The boy put the items on the counter.

“It was *you,*” Lois stated coldly.

“What?” asked the boy, taken aback.

“The pipe bombs under all of those cars.”

The young man’s jaw dropped. He tried to say something, but the words didn’t come.

Clark piped in. “Someone could have been killed. You’re lucky Superman was around, or you might be tried for murder.”

Clark was quick to grasp the teen’s hands behind his back. The boy didn’t struggle. “I’m Clark Kent from the Daily Planet, and this is Lois Lane.”

Lois was already dialing the Metropolis police.

“I... I only built them. I didn’t mean for them to get used. It was a kind of science experiment. Then I... sort of... *sold* a bunch to some friends,” the boy stated sadly.

“I hope you know the names of those ‘friends.’ You’ll be turning their names over to the police,” Clark stated firmly.

Sirens were already resounding outside the store. The police entered and Clark turned the scared teenager over to them. Somehow, Clark thought that this boy had already learned his lesson.

Meanwhile, Allison was dumbfounded. “Are you *really* Lois Lane?!”

Lois smiled and nodded.

“No way! This is *so* cool!”

_____

“Well, I guess that was a successful mission after all,” Clark mused, as they walked out toward the parking lot.

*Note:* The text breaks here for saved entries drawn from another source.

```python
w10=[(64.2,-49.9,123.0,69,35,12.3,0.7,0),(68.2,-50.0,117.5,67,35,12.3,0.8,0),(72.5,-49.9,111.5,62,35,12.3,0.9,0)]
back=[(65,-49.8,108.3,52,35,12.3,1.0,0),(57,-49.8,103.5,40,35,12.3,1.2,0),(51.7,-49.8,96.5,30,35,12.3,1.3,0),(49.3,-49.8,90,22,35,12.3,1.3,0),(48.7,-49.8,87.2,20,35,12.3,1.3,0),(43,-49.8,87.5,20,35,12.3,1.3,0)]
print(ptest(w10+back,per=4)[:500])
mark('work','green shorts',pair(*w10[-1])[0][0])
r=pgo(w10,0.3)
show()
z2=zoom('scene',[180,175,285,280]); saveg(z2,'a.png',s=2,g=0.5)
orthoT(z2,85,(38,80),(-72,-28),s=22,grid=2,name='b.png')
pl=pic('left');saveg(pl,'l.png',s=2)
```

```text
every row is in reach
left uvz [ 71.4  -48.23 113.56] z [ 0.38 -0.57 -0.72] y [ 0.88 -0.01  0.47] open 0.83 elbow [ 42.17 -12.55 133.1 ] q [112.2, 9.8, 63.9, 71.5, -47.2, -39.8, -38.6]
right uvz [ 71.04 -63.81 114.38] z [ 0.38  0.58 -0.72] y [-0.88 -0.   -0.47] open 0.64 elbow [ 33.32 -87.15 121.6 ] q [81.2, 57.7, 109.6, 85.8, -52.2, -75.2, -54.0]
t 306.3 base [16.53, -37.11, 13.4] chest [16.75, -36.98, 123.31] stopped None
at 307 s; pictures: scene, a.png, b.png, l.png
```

“Definitely. You did a pretty good job... for a stockboy,” Lois teased, jabbing him in the side.

“You’re not so bad yourself, Lo.” Clark grinned. “Can I ask you a question?”

“Shoot.”

“How come we only get to kiss like that when we’re undercover?” he asked bashfully.

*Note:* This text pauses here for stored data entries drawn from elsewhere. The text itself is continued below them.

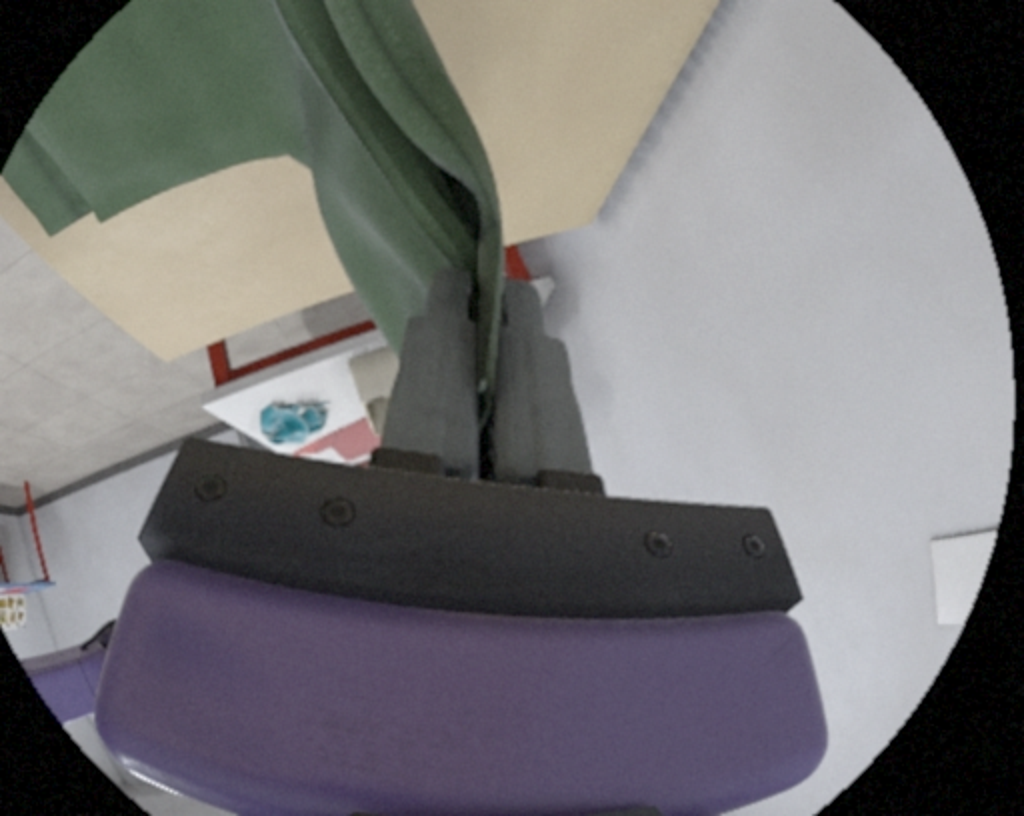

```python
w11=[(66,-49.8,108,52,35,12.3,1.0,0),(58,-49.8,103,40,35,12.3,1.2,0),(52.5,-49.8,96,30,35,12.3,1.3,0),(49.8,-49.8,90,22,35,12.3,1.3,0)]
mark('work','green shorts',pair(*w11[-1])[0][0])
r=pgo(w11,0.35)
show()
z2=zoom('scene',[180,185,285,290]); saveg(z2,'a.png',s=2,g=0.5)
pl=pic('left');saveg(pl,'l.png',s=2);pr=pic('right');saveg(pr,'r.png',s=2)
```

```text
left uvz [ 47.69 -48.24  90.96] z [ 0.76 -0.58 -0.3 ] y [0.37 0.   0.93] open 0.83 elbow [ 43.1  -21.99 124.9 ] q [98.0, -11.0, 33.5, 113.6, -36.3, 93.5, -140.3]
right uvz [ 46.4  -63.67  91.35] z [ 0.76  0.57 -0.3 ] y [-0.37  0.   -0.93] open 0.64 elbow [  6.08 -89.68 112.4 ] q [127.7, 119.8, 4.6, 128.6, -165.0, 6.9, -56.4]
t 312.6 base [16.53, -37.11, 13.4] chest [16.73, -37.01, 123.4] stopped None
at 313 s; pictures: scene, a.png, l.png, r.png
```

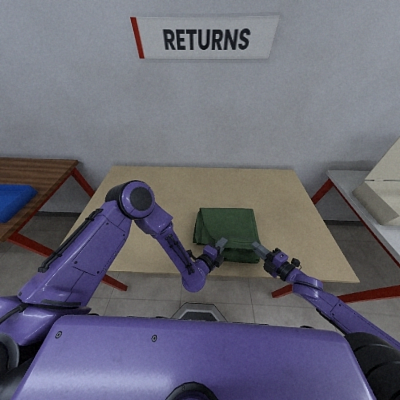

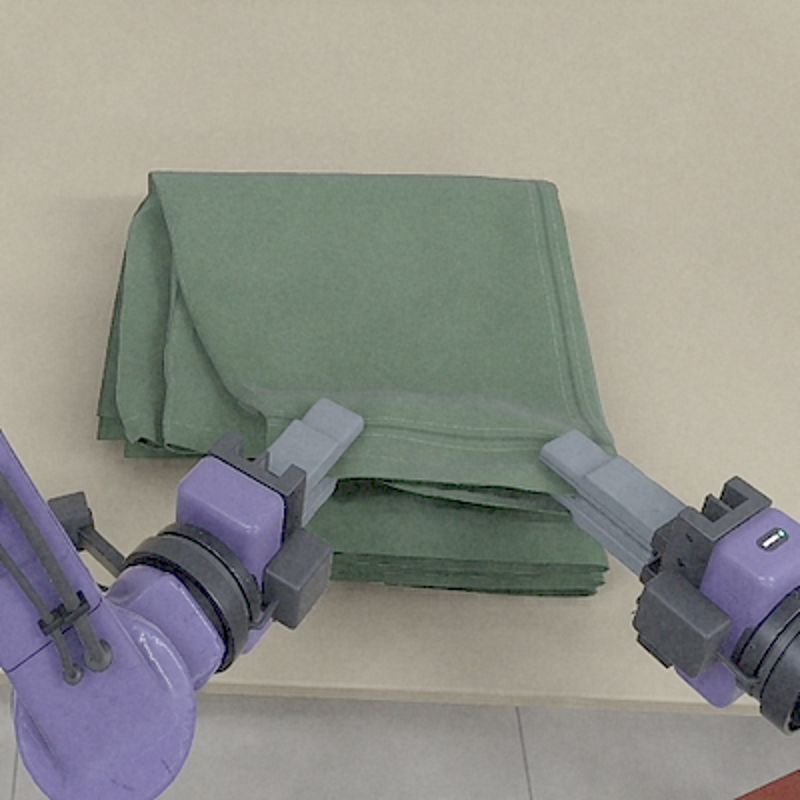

Lois flushed. “I don’t know, Clark... but I almost forgot something. I am *totally* supposed to ask you out. ‘Cause we’d *seriously* be the cutest couple. Wink-wink, nudge-nudge.”

Clark was surprised. Was this a joke? “Is this a *date,* Lois?” he stammered.

She offered Clark a quick kiss on the cheek before slipping into her car. “Pick me up at seven. And don’t even *think* about making me wait.”

THE END!


"He's a man. I'm a woman. Do you want me to draw you a diagram?" -Lois Lane, I've Got a Crush on You.